Finance minister Arun Jaitley introduced the much-awaited Insolvency and Bankruptcy Code in Lok Sabha that will speed up liquidation of ailing firms and improve the ease of doing business in the country, thereby facilitating greater investment.

The Insolvency and Bankruptcy Code, introduced as a money bill in the Lok Sabha, seeks to consolidate and amend all laws related to insolvency resolution so as to streamline and end the menace of undue delays in the exit of ailing businesses.

The bill seeks to amend as many as 12 existing laws, including the Companies Act 2013, the Income-Tax Act, and the Payment and Settlement Systems Act 2007.

Since the legislation has been introduced as a money bill, the Rajya Sabha will not be able to reject or amend it once it is passed by the Lower House.

The proposed revamp of the insolvency system is expected to encourage entrepreneurship, improve ease of doing business, and facilitate more investments.

The code allows the corporate debtor itself to initiate the insolvency-resolution process once it has defaulted on a debt.

Also, operational creditors (including the central and state governments and local authorities) are permitted to initiate the resolution process.

This will bring the law in line with international practices, which permit unsecured creditors to file for the initiation of insolvency-resolution proceedings.

The bill also provides for insolvency professionals who will assist in the resolution, liquidation and bankruptcy proceedings envisaged in the code. In fact, the Insolvency and Bankruptcy Code 2015 provides for the setting up of 'Insolvency and Bankruptcy Board of India' (IBBI) to regulate professionals / agencies dealing with insolvency and informational utilities.

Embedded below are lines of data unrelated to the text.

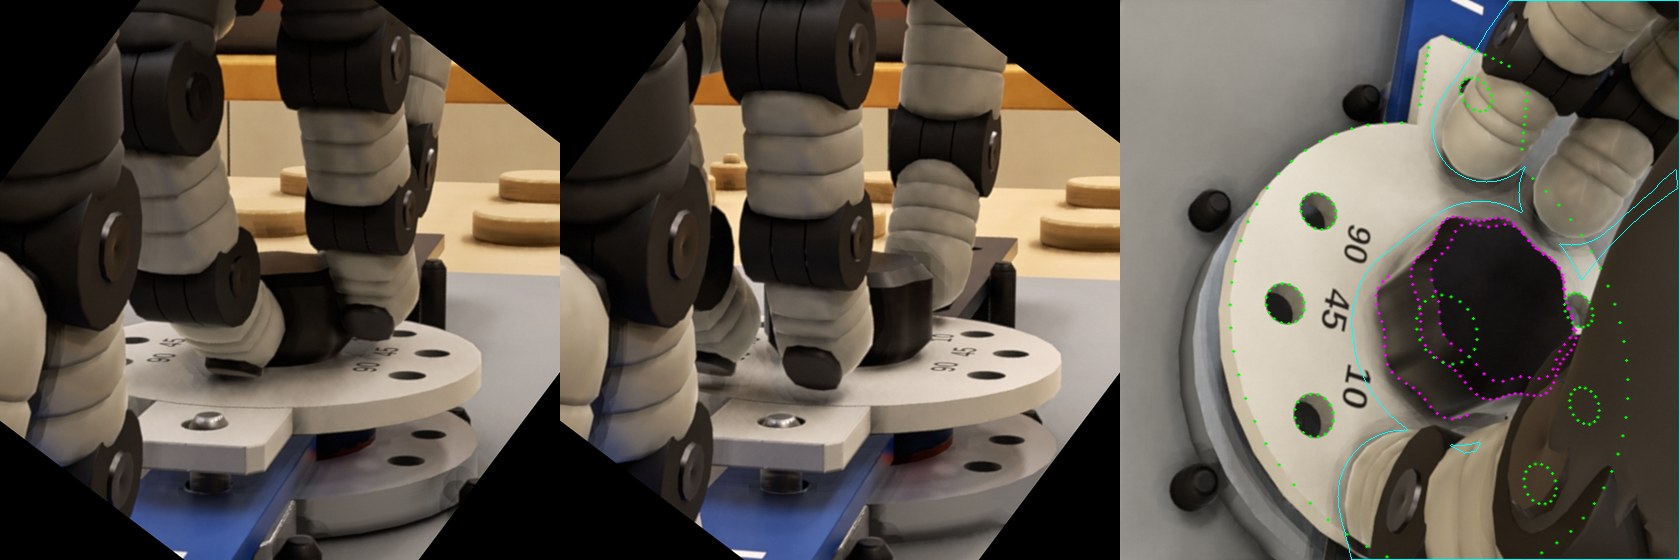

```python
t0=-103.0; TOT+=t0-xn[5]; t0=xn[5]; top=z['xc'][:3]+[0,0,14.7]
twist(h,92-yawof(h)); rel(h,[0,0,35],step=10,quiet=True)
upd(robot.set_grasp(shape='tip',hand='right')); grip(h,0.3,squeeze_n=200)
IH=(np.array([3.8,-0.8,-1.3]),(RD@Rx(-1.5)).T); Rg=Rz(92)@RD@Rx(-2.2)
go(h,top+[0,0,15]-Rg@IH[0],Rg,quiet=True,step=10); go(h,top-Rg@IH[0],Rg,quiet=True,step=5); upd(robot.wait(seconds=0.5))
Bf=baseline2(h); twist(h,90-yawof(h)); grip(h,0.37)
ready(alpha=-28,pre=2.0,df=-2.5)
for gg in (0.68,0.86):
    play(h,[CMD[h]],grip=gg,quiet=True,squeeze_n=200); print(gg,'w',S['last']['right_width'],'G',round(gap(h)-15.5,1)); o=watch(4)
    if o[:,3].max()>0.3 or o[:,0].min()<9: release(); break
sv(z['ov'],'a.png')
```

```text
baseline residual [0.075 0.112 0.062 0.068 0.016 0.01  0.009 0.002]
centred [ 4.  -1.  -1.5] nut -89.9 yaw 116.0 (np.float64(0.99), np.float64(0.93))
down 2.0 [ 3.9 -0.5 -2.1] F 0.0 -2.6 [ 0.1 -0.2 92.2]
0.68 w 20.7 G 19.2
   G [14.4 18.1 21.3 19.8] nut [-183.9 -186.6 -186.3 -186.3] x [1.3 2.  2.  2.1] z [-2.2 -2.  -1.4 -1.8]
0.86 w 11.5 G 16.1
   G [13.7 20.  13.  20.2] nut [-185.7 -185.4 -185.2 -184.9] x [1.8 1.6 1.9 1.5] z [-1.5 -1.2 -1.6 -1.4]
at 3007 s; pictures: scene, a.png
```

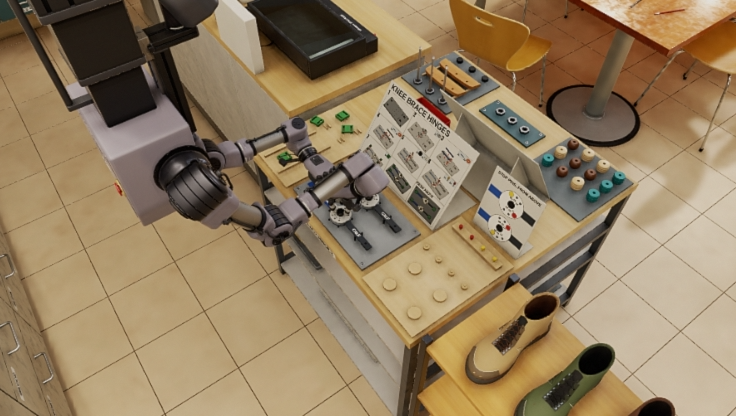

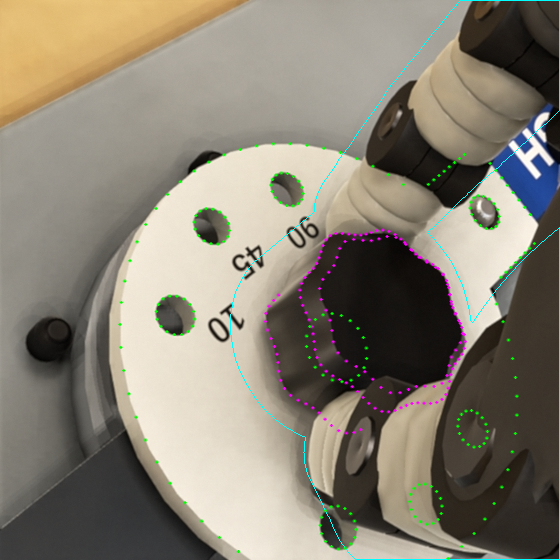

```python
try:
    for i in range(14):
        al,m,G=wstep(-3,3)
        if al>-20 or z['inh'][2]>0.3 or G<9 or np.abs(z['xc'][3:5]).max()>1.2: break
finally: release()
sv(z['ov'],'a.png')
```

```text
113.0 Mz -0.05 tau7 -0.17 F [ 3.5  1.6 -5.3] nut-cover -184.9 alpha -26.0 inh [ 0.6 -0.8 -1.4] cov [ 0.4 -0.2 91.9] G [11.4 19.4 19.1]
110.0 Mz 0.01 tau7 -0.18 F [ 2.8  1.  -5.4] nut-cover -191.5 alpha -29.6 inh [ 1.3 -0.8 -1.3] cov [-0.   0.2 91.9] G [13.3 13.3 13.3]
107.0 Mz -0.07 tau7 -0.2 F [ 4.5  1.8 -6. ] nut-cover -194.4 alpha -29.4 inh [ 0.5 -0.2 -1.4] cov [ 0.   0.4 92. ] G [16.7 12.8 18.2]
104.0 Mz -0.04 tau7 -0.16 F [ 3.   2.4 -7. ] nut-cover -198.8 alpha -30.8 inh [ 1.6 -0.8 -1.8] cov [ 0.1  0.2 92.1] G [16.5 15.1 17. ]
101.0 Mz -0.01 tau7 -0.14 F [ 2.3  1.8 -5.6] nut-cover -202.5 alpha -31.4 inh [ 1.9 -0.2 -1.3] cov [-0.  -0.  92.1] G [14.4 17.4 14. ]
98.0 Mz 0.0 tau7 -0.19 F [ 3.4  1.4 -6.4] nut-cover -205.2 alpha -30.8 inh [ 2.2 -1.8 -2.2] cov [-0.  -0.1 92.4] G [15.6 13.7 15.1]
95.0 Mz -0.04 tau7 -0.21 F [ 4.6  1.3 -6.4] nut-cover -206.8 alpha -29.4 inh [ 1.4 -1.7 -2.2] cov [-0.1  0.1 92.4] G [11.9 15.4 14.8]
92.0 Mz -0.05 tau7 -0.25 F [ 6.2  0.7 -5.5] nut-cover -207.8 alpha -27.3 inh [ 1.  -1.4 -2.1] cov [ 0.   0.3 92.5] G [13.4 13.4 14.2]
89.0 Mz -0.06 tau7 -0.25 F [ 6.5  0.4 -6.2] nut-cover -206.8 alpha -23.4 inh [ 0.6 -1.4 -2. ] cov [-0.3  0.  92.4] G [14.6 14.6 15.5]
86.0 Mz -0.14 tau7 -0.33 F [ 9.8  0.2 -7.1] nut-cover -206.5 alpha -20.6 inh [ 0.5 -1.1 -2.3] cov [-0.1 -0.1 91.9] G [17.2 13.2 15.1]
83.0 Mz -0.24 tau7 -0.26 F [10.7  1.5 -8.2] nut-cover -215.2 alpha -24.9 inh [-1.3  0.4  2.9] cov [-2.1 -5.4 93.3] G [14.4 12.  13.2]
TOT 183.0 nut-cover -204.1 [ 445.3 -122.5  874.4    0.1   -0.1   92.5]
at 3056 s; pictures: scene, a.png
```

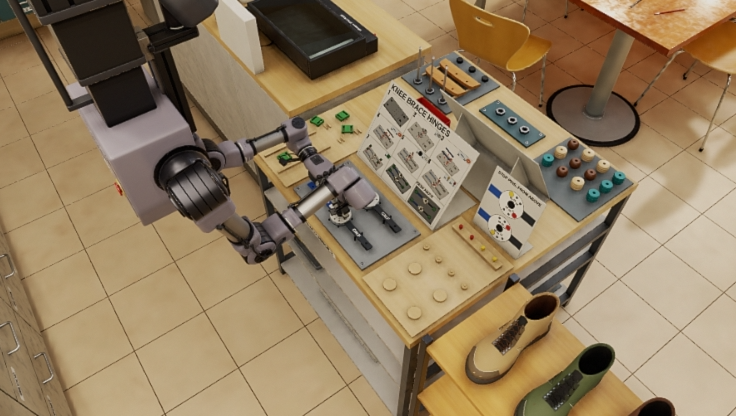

The legislation - the Insolvency and Bankruptcy Code 2015 - once passed, will help both businesses and creditor banks as they can recover their dues within a stipulated time.

The Bankruptcy Code fixes a time limit of 180 days, extendable by a further 90 days, for completion of the corporate insolvency-resolution process.

Against this, bankruptcy process under the current system takes anywhere between five and 15 years for lenders to recover money in the event of corporate default.

Member of Parliament NK Premachandran (Revolutionary Socialist Party) raised objections to the introduction of the Bill, claiming it as ''incomplete, inadequate and defective''. He also maintained that sufficient time was not given to members to go through the bill.

Lok Sabha Speaker Sumitra Mahajan, however, rejected his objection and did not entertain Premachandran's request to put off the introduction of the Bill to some other date.